Throughout, Pressfield identifies this “thing” that he calls Resistance. Resistance is a force that keeps you from achieving the things you were born to do. Fear is Resistance. Criticism is Resistance. Jealousy is Resistance. Rationalization is Resistance. Resistance is tough, but it’s also a sign that you’re supposed to be doing that thing. The greater something is to your calling or the more that you feel like you should do something, the more Resistance you’ll feel while doing so.
The only antidote to Resistance is to show up every day and do the work. When you focus on the daily process and not the outcomes or the accolades, you give Resistance less power.

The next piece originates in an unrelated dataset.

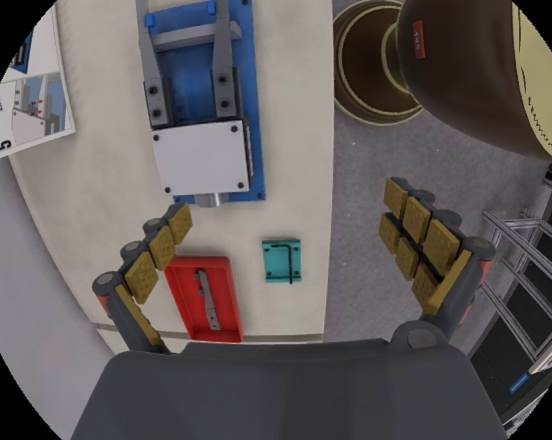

Ryan Holiday has said he reads this book before starting a new creative project. I plan to adopt that habit.
My Notes
- Writing isn’t hard. What’s hard is sitting down to write. Making videos isn’t hard. What’s hard is sitting down to film videos. Editing videos isn’t hard. What’s hard is sitting down to edit videos.
- We get jealous of others’ success because their success means they’ve overcome resistance but for some reason, we can’t. “What do they know that we don’t,” we think to ourselves? It also makes us face our own reality. It shows that whatever excuses we’ve been telling ourselves for why we can’t get something done is utterly wrong, because someone else did it.
- Trouble, frustration, complaining, and ill-fortune are all things that keep the working artist from doing their work. Great artists distance themselves from trouble and ensure any distractions they can control are kept to a minimum.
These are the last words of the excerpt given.